January 11, 2014
On Seven Months
As it was when Harriet was a baby, seven months has been a turning point. The baby has become vertical. She sits and eats her dinner with us in her chair. She has a sense of humour. I can put her down and she can play by herself, thereby ensuring that dinner gets made. She and Harriet are beginning to play together. We have found equilibrium as a family of four. And yet seven months is turning point in another sense, such as we’ve turned a corner and smashed into a wall. It would be more troubling if we hadn’t been precisely here before, but it’s still exhausting and frustrating. Six nights out of seven, she won’t be put down to sleep in the evenings, and then we take turns sitting on the sofa drinking wine by ourselves while the other is upstairs trying to get her to settle. Because we’ve been here before, we know enough not to turn it into a power struggle, we know that baby needs what she needs, and that “sleep habits” are indeed something a child of 18 months can indeed acquire out of the blue.
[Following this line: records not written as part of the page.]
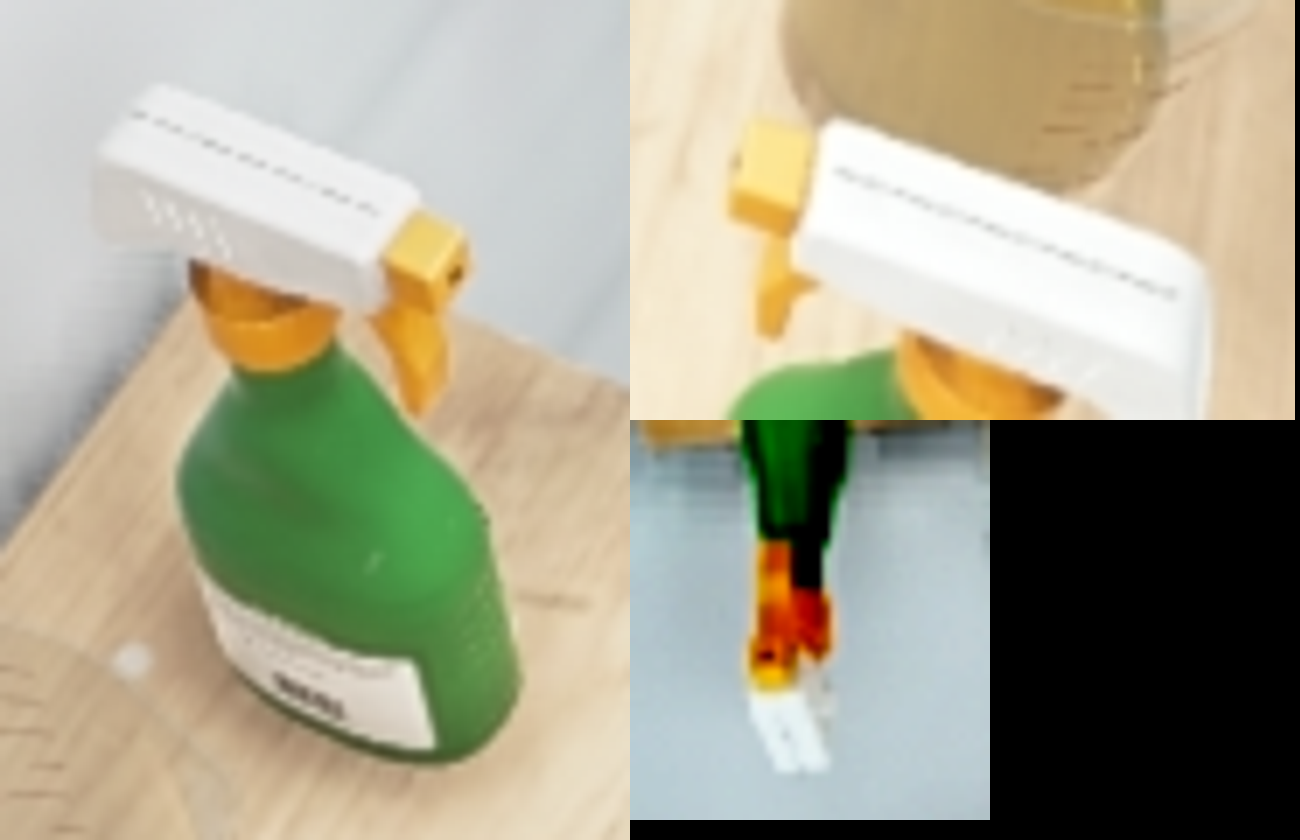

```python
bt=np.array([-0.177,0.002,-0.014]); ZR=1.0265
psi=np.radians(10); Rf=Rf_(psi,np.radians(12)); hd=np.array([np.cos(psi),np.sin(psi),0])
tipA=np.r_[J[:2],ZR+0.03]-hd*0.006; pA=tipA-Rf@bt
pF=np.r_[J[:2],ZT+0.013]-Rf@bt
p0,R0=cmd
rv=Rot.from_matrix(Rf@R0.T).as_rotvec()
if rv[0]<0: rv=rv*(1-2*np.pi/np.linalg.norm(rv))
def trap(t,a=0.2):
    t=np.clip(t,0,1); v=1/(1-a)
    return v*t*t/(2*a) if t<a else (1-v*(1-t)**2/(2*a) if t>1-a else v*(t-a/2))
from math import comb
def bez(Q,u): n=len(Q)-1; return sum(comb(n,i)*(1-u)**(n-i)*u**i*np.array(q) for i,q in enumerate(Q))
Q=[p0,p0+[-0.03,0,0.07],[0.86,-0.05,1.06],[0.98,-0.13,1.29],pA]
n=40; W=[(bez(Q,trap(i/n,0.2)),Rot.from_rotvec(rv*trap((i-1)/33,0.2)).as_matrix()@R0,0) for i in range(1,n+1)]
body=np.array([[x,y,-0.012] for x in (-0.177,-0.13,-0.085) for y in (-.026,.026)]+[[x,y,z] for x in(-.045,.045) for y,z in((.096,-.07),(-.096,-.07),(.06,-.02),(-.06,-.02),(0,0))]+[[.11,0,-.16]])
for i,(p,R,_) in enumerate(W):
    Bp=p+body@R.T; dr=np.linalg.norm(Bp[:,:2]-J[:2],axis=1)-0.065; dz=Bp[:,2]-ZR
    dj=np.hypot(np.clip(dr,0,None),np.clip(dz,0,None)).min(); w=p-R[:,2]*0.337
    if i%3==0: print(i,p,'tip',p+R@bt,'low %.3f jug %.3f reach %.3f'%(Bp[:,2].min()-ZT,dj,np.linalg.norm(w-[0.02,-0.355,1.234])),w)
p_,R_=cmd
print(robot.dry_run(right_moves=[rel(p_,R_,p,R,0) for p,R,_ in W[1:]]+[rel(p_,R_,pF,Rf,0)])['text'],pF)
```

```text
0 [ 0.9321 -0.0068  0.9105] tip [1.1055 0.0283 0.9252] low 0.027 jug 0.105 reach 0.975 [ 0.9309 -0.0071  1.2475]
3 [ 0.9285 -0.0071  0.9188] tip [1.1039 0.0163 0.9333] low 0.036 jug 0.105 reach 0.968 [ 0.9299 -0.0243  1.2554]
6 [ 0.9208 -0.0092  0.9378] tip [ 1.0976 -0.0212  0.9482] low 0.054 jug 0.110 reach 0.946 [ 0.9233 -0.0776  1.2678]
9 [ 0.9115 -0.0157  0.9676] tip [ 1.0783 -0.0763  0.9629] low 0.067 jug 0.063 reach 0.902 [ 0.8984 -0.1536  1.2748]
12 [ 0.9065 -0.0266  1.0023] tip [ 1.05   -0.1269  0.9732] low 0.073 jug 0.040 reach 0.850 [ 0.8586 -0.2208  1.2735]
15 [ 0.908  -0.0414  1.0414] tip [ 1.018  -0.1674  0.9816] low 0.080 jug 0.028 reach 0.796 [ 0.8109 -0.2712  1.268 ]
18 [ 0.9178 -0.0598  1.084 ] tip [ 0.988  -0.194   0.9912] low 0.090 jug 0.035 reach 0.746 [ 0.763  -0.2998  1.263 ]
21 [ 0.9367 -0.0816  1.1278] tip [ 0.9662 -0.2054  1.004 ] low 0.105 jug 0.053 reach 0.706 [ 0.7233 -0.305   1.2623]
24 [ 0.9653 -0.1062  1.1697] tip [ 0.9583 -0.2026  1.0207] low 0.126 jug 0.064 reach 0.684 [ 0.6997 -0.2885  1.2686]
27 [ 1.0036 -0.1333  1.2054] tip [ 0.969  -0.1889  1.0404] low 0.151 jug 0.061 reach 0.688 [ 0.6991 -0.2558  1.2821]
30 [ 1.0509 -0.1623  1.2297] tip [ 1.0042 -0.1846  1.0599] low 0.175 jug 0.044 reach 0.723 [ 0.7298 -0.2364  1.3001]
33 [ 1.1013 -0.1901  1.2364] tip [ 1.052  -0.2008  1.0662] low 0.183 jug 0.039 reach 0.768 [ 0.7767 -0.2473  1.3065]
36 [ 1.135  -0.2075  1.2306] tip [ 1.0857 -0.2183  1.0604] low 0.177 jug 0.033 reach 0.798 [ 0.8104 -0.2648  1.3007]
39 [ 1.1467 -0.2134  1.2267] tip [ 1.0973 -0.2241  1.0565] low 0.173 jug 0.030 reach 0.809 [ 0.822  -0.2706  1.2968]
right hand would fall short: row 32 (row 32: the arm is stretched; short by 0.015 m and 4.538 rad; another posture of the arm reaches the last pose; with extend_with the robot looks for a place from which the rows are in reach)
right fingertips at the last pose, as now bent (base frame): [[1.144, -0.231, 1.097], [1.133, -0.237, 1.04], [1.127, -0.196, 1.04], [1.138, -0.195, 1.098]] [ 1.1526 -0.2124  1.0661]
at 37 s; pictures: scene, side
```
I always expected that we’d end up here again, but oh, it’s not a fun place, even if you’re only visiting. (She is upstairs, screaming right now, and just spat out her soother and it sailed down the stairs.) We know we know we know, and it could be a million things–she is teething (or just evil?), and on antibiotics since this morning for cellulitis. I spent 4 hours last night at the emergency room having that cellulitis diagnosed, so you can see why I had hopes for having earned a more enjoyable way to spend my time tonight than the screamy baby relay. When I am refreshed enough to be philosophical about the whole thing, I know she is little, in need, that I love her, and these days are fleeting (and it’s the nights that are the trouble; the days themselves are fine, and I’m not even really tired because once I come to bed, she is happy enough to sleep beside me), but more often on these nights, I’m just impatient and angry. There is nothing like a baby to take one to the limits of herself. My own limits, as I learned very early in my mothering days, are closer than I’d like to admit.
I appreciate your candidness. Regards to the wee ones. 🙂
Motherhood has been the best and worst of me. xoxoxoox
I used to say my middle child was a wonderful day time baby. She was pure evil at night though. Hang in there. Lack of sleep is a terrible thing.